The method needed 33.6 and 38.5 ns processing time per sample when tested with the MIT–BIH NSR and Fantasia databases, respectively. The records needed different processing times, but were evaluated with the same duration. Although the computation time needed in the preprocessing stage was proportional to the number n of data points, it had variations related to noise. In fact, a change in the signal slope can lead to a different branch in the preprocessing algorithm, which has a slightly different processing time compared to other branches.

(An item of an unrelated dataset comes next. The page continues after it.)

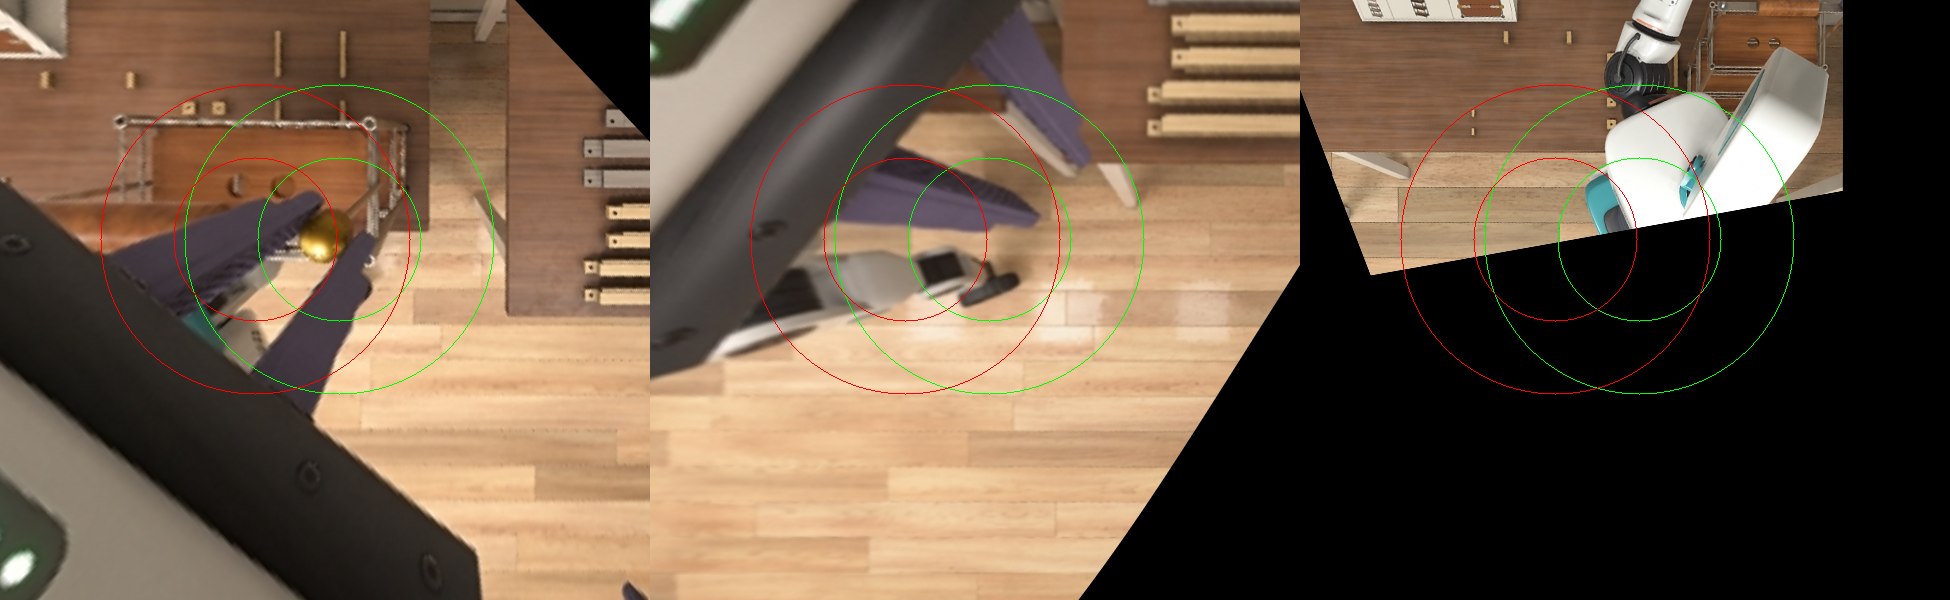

The preprocessing stage resulted in m data points for the next stage, where m was lower than n. The computation time needed by the automata in the recognition stage was proportional to m. When evaluated with the MIT–BIH NSR and Fantasia databases, the average time needed for the preprocessing stage was approximately 86% of the total processing time, whereas the average of recognition stage needed approximately 14% of the total processing time. This observation confirmed that the preprocessing method reduced the time needed for the recognition of the R peaks. As a comparison, other methods use cascading FIR filters, each with a computation time of (m × n), where m is the kernel size and n is the data size. Such filters result in n data points for the next stage, followed by a relatively complex algorithm for R peak detection. A faster processing time means that the proposed method can be implemented on a more limited processor when compared to other methods.
The proposed R peak detection method was designed to exclusively measure the normal RR interval (or NN interval) for HRV analysis. Hence, using this method to detect arrhythmic beats presents limitations, especially when a negative deflection of the QRS complex occurs. Any improvement for recognizing all types of beat would, therefore, be challenging. As mentioned earlier, using other details to classify types of arrhythmias would be possible in future works because we preserved many ECG signal features during the preprocessing stage.